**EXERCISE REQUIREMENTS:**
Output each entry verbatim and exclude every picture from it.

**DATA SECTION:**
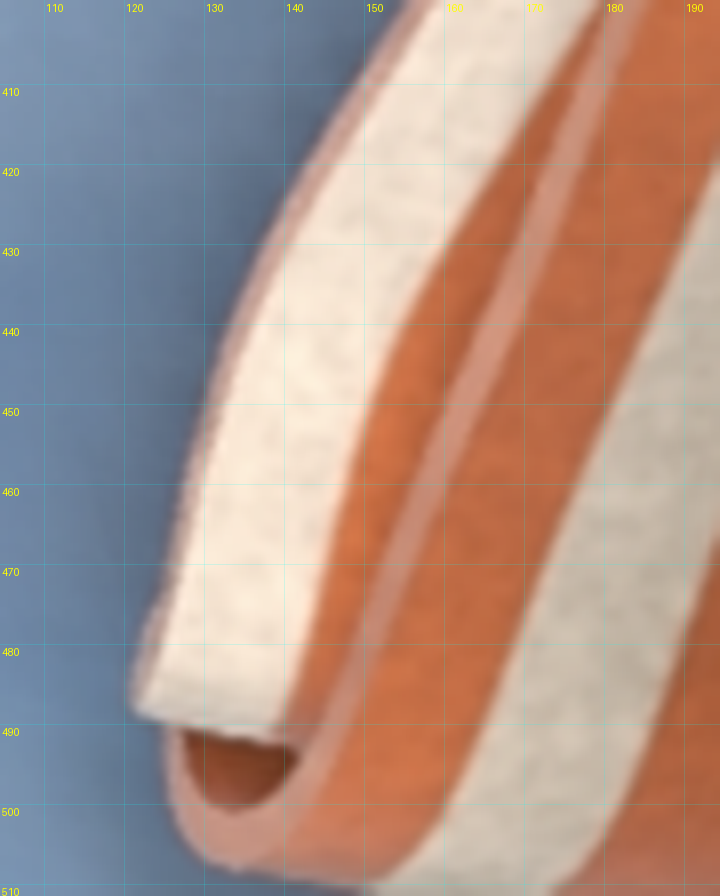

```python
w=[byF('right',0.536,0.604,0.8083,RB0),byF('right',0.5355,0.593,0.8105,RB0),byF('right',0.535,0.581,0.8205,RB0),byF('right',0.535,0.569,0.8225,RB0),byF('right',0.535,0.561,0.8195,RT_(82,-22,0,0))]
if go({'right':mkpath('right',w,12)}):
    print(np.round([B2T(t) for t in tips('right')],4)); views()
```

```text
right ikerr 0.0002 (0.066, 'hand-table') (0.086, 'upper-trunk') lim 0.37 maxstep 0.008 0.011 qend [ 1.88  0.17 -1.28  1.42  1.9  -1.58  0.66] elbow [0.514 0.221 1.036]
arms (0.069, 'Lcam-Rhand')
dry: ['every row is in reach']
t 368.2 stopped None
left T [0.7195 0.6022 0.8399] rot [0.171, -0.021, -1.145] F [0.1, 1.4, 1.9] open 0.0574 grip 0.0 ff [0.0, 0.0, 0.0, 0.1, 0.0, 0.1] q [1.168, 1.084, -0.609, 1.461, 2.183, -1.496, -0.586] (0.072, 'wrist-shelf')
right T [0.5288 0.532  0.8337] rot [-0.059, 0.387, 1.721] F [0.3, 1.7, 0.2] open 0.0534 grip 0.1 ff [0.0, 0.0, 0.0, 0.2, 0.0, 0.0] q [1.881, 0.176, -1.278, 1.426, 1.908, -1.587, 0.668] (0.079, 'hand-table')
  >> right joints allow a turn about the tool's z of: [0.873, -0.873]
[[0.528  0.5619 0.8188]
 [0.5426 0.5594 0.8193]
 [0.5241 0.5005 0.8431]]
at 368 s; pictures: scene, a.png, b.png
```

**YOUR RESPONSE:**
```python
w=[byF('right',0.536,0.604,0.8083,RB0),byF('right',0.5355,0.593,0.8105,RB0),byF('right',0.535,0.581,0.8205,RB0),byF('right',0.535,0.569,0.8225,RB0),byF('right',0.535,0.561,0.8195,RT_(82,-22,0,0))]
if go({'right':mkpath('right',w,12)}):
    print(np.round([B2T(t) for t in tips('right')],4)); views()
```

```text
right ikerr 0.0002 (0.066, 'hand-table') (0.086, 'upper-trunk') lim 0.37 maxstep 0.008 0.011 qend [ 1.88  0.17 -1.28  1.42  1.9  -1.58  0.66] elbow [0.514 0.221 1.036]
arms (0.069, 'Lcam-Rhand')
dry: ['every row is in reach']
t 368.2 stopped None
left T [0.7195 0.6022 0.8399] rot [0.171, -0.021, -1.145] F [0.1, 1.4, 1.9] open 0.0574 grip 0.0 ff [0.0, 0.0, 0.0, 0.1, 0.0, 0.1] q [1.168, 1.084, -0.609, 1.461, 2.183, -1.496, -0.586] (0.072, 'wrist-shelf')
right T [0.5288 0.532  0.8337] rot [-0.059, 0.387, 1.721] F [0.3, 1.7, 0.2] open 0.0534 grip 0.1 ff [0.0, 0.0, 0.0, 0.2, 0.0, 0.0] q [1.881, 0.176, -1.278, 1.426, 1.908, -1.587, 0.668] (0.079, 'hand-table')
  >> right joints allow a turn about the tool's z of: [0.873, -0.873]
[[0.528  0.5619 0.8188]
 [0.5426 0.5594 0.8193]
 [0.5241 0.5005 0.8431]]
at 368 s; pictures: scene, a.png, b.png
```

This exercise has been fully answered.